Stutzman, who researches social media at the university's Heinz College, has released two apps, Freedom and Anti-Social. Freedom, which banishes a user from his or her Internet connection for up to eight hours, has been downloaded 350,000 times. Anti-Social, which blocks access to social networks like Facebook, has been downloaded by 125,000 users.

More surprising is that Freedom costs $10 and Anti-Social $15 (there are trial versions available with a limited number of uses). To a slightly higher degree than most apps, arguably, you have to really want what they offer. That is, the elimination of distraction.

"Freedom enforces freedom," the app's site 1984ishly proclaims. "You'll need to reboot if you want to get back online while Freedom's running.

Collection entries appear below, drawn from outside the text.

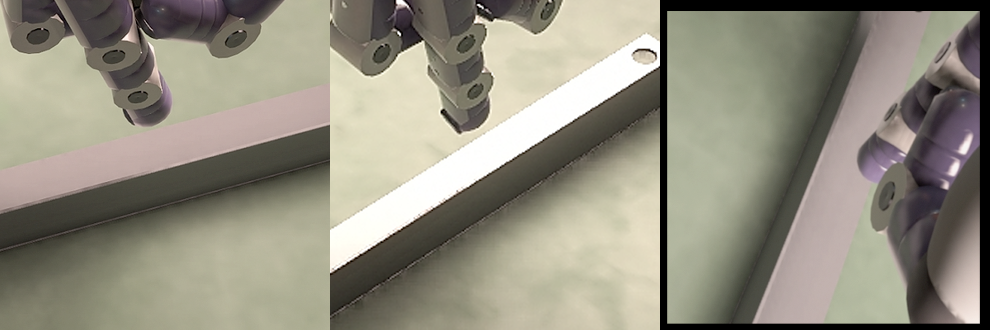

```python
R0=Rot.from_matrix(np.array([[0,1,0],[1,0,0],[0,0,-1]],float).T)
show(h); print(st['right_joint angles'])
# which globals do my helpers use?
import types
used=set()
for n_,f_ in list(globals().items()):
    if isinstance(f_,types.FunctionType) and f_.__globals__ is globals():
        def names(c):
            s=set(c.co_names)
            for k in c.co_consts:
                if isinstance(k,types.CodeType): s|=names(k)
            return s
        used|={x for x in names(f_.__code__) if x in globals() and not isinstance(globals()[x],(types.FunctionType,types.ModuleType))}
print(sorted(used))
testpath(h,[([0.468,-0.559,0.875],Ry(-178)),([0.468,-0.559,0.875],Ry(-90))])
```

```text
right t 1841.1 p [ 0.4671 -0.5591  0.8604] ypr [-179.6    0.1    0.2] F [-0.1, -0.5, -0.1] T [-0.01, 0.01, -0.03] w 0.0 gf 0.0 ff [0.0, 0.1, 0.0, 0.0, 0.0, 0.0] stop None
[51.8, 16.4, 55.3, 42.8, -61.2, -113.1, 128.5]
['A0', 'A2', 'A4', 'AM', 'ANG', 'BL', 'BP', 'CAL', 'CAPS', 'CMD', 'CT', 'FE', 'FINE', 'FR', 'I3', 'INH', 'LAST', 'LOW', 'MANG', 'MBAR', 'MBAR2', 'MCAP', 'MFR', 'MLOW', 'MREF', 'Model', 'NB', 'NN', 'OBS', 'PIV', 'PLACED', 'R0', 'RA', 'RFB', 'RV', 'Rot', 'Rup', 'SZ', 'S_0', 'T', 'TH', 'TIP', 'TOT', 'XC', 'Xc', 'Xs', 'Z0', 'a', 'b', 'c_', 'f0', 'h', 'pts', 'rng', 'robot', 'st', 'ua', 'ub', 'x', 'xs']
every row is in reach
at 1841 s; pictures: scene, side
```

The hassle of rebooting means you're less likely to cheat, and you'll enjoy enhanced productivity." The app has been praised by writers from Dave Eggers to Nick Hornby to Zadie Smith.

But Freedom might be too much for those who need online access for their work. "Anti-Social solves this problem," Stutzman says, by "allowing you to do your online work, while preventing you from accessing top social sites."

These apps, marketed by his company Eighty Percent Solution, may be indicators of a larger trend. Stutzman seems to think so.

"I think people are starting to pull back and realize how the time we spend online impacts their work, the quality of their work, and their ability to hit goals," he told Ars. 

"Freedom, and Anti-Social, are ways to get this time back—to turn off the constant social obligation of social networks, to better compartmentalize work time and play time. As a technology researcher, I am very positive on the impact of technology, particularly social technologies, on our lives The net effect of a lot of these technologies are positive. However, just because technology can be seamlessly integrated into our lives, does not mean that we need to engage with these technologies at all times. It is important to find space for solitude, concentration, and reflection. I believe a lot of technologies don't consider this."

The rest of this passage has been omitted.